Sous l’impulsion du Premier ministre Adolfo Suárez, la loi pour la réforme politique (1976) ouvre la voie aux élections libres. En 1977, un moment décisif survient : la légalisation du Parti communiste espagnol, dirigé par Santiago Carrillo. Celui-ci accepte des compromis majeurs, comme la reconnaissance de la monarchie parlementaire et du drapeau national, ce qui permet d’intégrer toutes les forces politiques dans le processus.
Les élections de 1977 donnent la victoire à l’Union du centre démocratique (UCD). En 1978, l’adoption d’une Constitution démocratique, approuvée par référendum, instaure une monarchie parlementaire, garantit les libertés fondamentales et reconnaît l’autonomie régionale pour la Catalogne, le Pays basque et la Galice.
La transition reste fragile. La crise économique liée au choc pétrolier entraîne chômage et inflation, alimentant les tensions sociales. La violence politique (attentats de l’ETA, extrême droite) accentue les incertitudes. En février 1981, un coup d’État militaire échoue grâce au discours télévisé de Juan Carlos, qui apparaît en uniforme et défend fermement la légalité démocratique. Ce geste renforce la légitimité de la monarchie parlementaire. L’élection du socialiste Felipe González en 1982 achève de consolider la transition.
À retenir
La transition espagnole réussit grâce aux compromis politiques et à l’intégration du Parti communiste. La Constitution de 1978, approuvée par référendum, et l’alternance de 1982 stabilisent la démocratie.
Un mouvement de démocratisation en Europe du Sud
Ces deux transitions ne sont pas isolées. En Grèce, la dictature des colonels s’effondre en 1974 après la crise chypriote. Le retour de Konstantínos Karamanlís, l’adoption d’une Constitution en 1975 et le référendum de décembre 1974 établissant une République parlementaire ancrent le pays dans la démocratie. La Communauté économique européenne (CEE) conditionne explicitement l’adhésion à la stabilité démocratique, ce qui renforce l’ancrage géopolitique de la transition.
Ces trois pays rejoignent ensuite la Communauté européenne (Grèce en 1981, Portugal et Espagne en 1986). La perspective d’adhésion agit comme un moteur de démocratisation, car la Communauté exige le respect des libertés et de l’État de droit.

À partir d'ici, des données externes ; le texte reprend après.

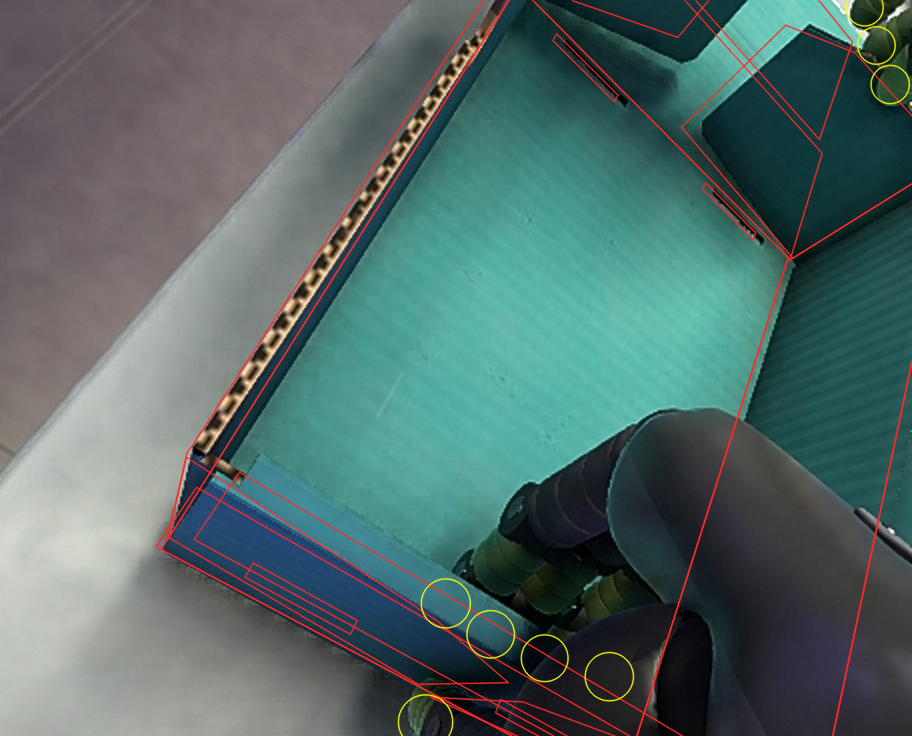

Ces transitions illustrent ce que le politologue Samuel Huntington appelle les « vagues de démocratisation ». Depuis le XIXᵉ siècle, il identifie plusieurs périodes où un grand nombre de pays basculent vers la démocratie. La troisième vague (années 1970-1990) inclut l’Europe du Sud, mais aussi l’Amérique latine (Argentine, Brésil, Chili) et l’Europe de l’Est après la chute du mur de Berlin.
À retenir
Le Portugal, l’Espagne et la Grèce rejoignent la troisième vague de démocratisation. Leur intégration européenne renforce la solidité de leurs institutions et leur stabilité politique.
Conclusion
Entre 1974 et 1982, le Portugal et l’Espagne passent d’une dictature autoritaire à une démocratie stable. Au Portugal, la Révolution des Œillets, le rôle du PCP et les ambiguïtés de la Constitution de 1976 précèdent la consolidation durable avec la victoire du PSD en 1985 et l’ancrage du bipartisme PS/PSD.
En Espagne, la mort de Franco, les compromis politiques (y compris du Parti communiste) et le rôle décisif du roi Juan Carlos en 1981 permettent l’adoption de la Constitution de 1978, approuvée par référendum, et l’alternance de 1982. Aux côtés de la Grèce, qui choisit la République parlementaire et conditionne son adhésion à la CEE à la stabilité démocratique, ces expériences illustrent la démocratisation de l’Europe du Sud et s’inscrivent dans la troisième vague mondiale de transitions démocratiques de la fin du XXe siècle.